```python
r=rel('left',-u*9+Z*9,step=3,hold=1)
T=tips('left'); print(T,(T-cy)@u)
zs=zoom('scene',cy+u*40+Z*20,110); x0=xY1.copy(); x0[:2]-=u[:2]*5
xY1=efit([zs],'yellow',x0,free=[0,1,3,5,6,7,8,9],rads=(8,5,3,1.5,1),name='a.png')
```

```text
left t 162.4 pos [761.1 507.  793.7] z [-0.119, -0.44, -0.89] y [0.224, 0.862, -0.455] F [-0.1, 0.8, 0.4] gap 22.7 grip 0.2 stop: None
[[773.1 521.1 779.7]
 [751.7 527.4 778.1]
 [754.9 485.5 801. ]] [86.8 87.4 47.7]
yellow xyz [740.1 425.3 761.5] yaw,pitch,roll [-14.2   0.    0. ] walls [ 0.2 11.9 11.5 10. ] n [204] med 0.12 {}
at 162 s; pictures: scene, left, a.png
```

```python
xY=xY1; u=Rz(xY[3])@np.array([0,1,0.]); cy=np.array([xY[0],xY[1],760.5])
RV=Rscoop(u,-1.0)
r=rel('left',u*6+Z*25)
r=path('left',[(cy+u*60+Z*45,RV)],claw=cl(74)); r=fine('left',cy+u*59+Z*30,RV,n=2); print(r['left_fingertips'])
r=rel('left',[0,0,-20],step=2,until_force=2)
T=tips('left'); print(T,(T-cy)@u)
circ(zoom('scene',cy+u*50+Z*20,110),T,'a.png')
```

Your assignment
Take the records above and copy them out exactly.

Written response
```python
r=rel('left',-u*9+Z*9,step=3,hold=1)
T=tips('left'); print(T,(T-cy)@u)
zs=zoom('scene',cy+u*40+Z*20,110); x0=xY1.copy(); x0[:2]-=u[:2]*5
xY1=efit([zs],'yellow',x0,free=[0,1,3,5,6,7,8,9],rads=(8,5,3,1.5,1),name='a.png')
```

```text
left t 162.4 pos [761.1 507.  793.7] z [-0.119, -0.44, -0.89] y [0.224, 0.862, -0.455] F [-0.1, 0.8, 0.4] gap 22.7 grip 0.2 stop: None
[[773.1 521.1 779.7]
 [751.7 527.4 778.1]
 [754.9 485.5 801. ]] [86.8 87.4 47.7]
yellow xyz [740.1 425.3 761.5] yaw,pitch,roll [-14.2   0.    0. ] walls [ 0.2 11.9 11.5 10. ] n [204] med 0.12 {}
at 162 s; pictures: scene, left, a.png
```

```python
xY=xY1; u=Rz(xY[3])@np.array([0,1,0.]); cy=np.array([xY[0],xY[1],760.5])
RV=Rscoop(u,-1.0)
r=rel('left',u*6+Z*25)
r=path('left',[(cy+u*60+Z*45,RV)],claw=cl(74)); r=fine('left',cy+u*59+Z*30,RV,n=2); print(r['left_fingertips'])
r=rel('left',[0,0,-20],step=2,until_force=2)
T=tips('left'); print(T,(T-cy)@u)
circ(zoom('scene',cy+u*50+Z*20,110),T,'a.png')
```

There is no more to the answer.